In terms of performance, in the fourth quarter of last year, Huatai Zijin's monetary profit also outperformed the performance benchmark and achieved excess returns. For the first quarter of 2024, the manager of Huatai ** currency increase ** mentioned in the report that the economy is expected to stabilize, consumption is expected to continue to be weakly repaired, infrastructure investment is expected to stabilize in the context of the issuance of trillions of special treasury bonds and policy efforts, real estate investment may still be a drag but the drag is expected to narrow, the external environment is still uncertain, and international demand may still be weak.

In terms of monetary policy, the ** manager believes that the funding rate is expected to fluctuate around the policy rate, and aggregate policies such as RRR and interest rate cuts are still worth looking forward to. In terms of portfolio strategy, we will wait patiently before the arrival of the allocation time, carry out swing trading moderately, focus on mining the most valuable varieties on the yield curve for investment, and start to gradually allocate when the asset allocation value is high, balance product liquidity and yield, and pay attention to the implementation of new capital regulations this year, which may lead to increased volatility on the liability side of products at the end of the quarter.

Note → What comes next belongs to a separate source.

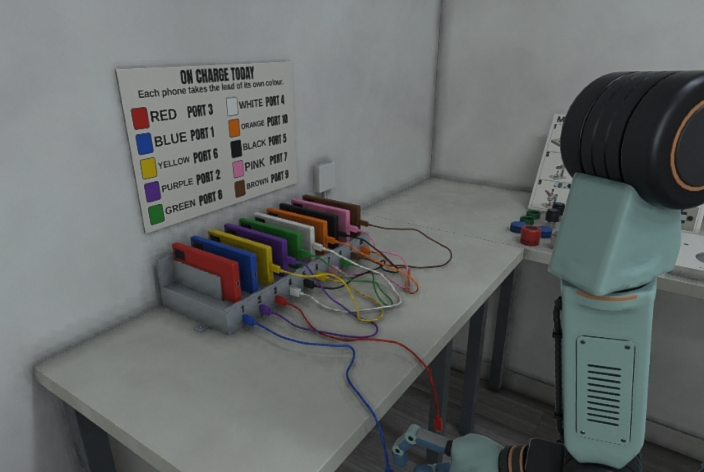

The share of the debt base increased nearly sixfold from the end of the third quarter.

For Debang Jingyi Bonds, the net value growth rate of Class A and Class C shares in the fourth quarter of 2023 is respectively. 64%, compared with the performance of the same period compared to the benchmark yield of -076%。During the reporting period, the net asset value of ** was less than 50 million yuan for more than 20 consecutive working days, but it had recovered to more than 50 million yuan by the end of the period.

In terms of share changes, Debang Jingyi bonds increased from 0.0 at the end of the third quarter3.5 billion by the end of the fourth quarter** to 24.2 billion copies, an increase of 59143%, including 20.3 billion copies. And on November 9, 2023, Debang** invested in Debang Jingyi bonds with inherent funds, with a transaction amount of 283470,000 yuan.

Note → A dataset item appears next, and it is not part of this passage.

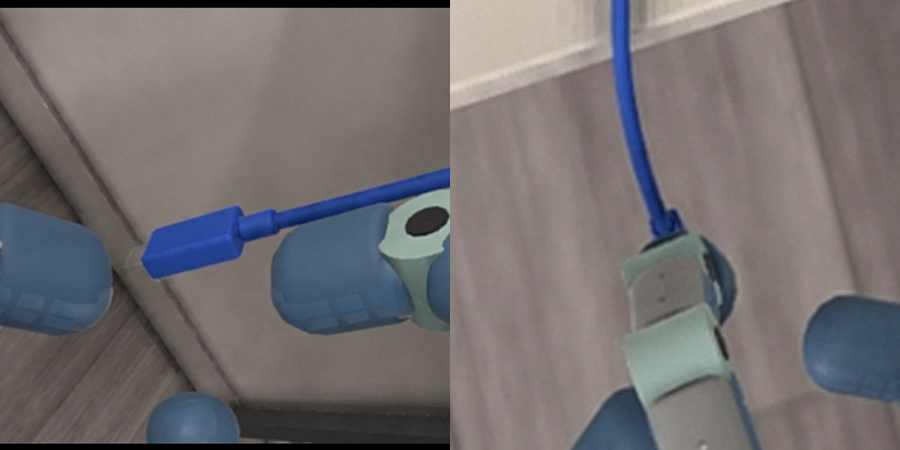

Debang Jingyi Bond mentioned in the fourth quarter report that the yield of the bond market in the fourth quarter rose first and then fell, the center went down, and the curve was flat.

Specifically, in the first half of October, the central bank's open market operations continued to net withdraw and the issuance of special refinancing bonds exceeded expectations, resulting in tight supply and demand, and the convergence of funds.

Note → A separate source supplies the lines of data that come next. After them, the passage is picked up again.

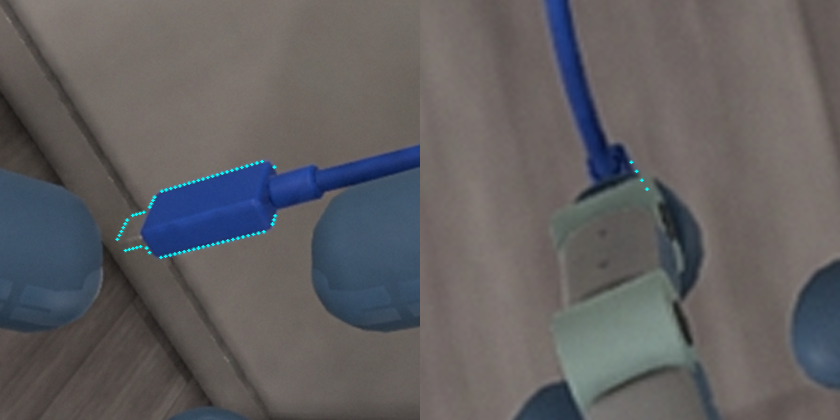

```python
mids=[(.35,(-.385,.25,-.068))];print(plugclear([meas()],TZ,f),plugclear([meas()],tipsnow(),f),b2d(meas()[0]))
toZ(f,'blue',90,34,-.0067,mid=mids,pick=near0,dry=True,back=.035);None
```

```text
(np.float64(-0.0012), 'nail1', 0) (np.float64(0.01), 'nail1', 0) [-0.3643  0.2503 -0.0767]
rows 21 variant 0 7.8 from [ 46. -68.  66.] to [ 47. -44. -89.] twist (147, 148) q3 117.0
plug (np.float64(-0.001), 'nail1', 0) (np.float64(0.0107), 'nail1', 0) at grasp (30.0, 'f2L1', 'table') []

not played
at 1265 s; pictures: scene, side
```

At the beginning of November, the capital situation was significantly loosened, and the bond market interest rate declined; In the middle of the market, the steady growth expectation is repeated, the real estate policy-related news has also been disturbed, superimposed on the issuance of trillions of treasury bonds, the central bank mentioned to prevent the idling of funds, the capital side has tightened again, the short-end interest rate has risen more, and the curve is flat.

The December ** economic work conference is the focus of market attention, and the policy content did not exceed expectations after the meeting landed, resulting in a rise in market bullish sentiment, coupled with the Fed's unexpected dovish turn, bond market yields fell sharply; The reduction of deposit rates at the end of the month and the loosening of funds across the year further pushed bond market interest rates downward.